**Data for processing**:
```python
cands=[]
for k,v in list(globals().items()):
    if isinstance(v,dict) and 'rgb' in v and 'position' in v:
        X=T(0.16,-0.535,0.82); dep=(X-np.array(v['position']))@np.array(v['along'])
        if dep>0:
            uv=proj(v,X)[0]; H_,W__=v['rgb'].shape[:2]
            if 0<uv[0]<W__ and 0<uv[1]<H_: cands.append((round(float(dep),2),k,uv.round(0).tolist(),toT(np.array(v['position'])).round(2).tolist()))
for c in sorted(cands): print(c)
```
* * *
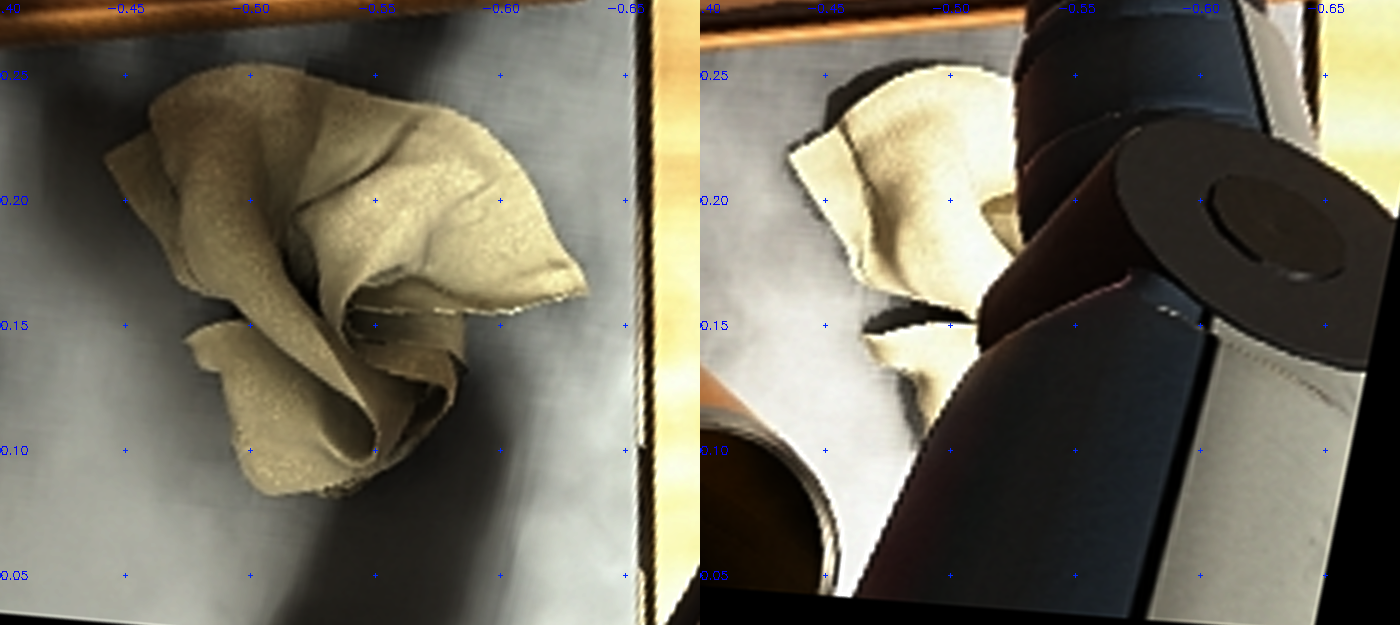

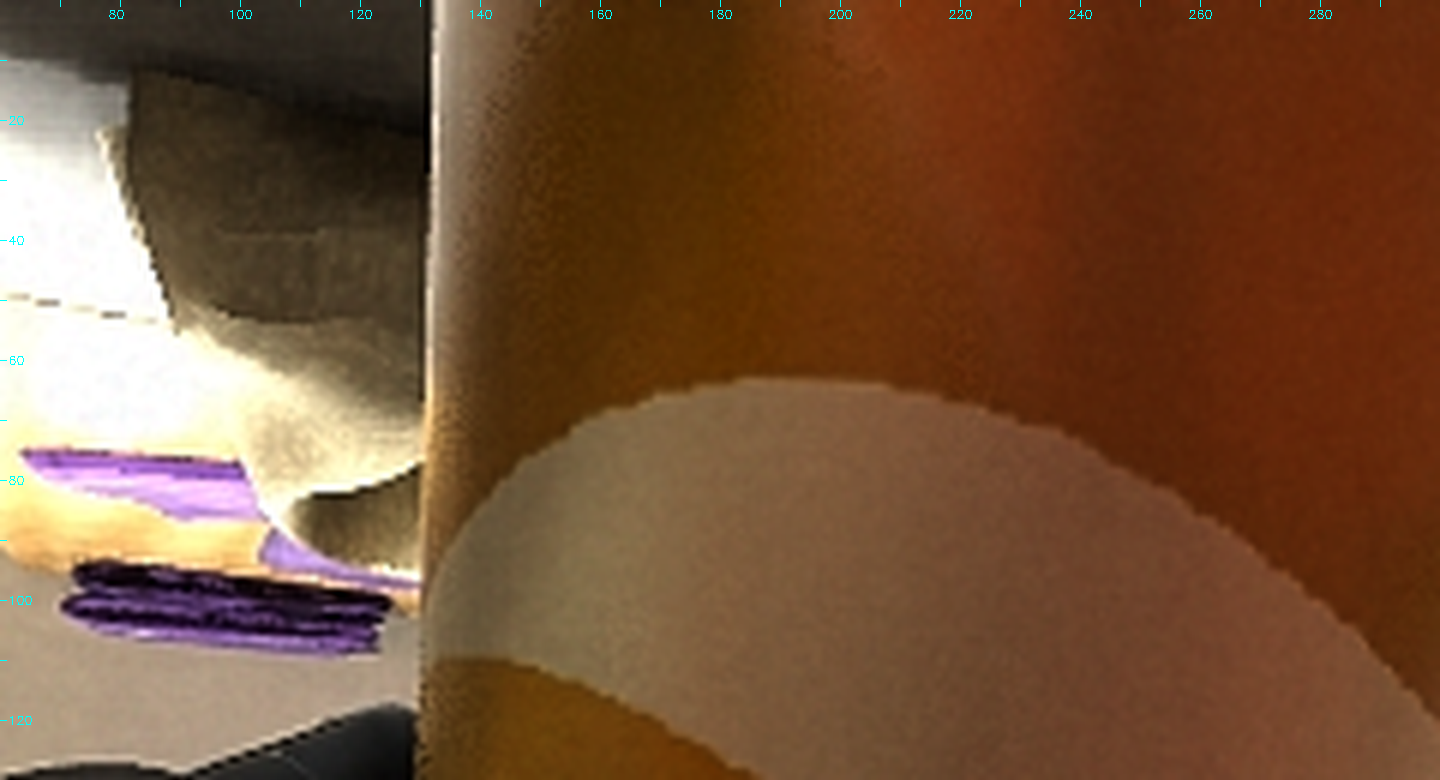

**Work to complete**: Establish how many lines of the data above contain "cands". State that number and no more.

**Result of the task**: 3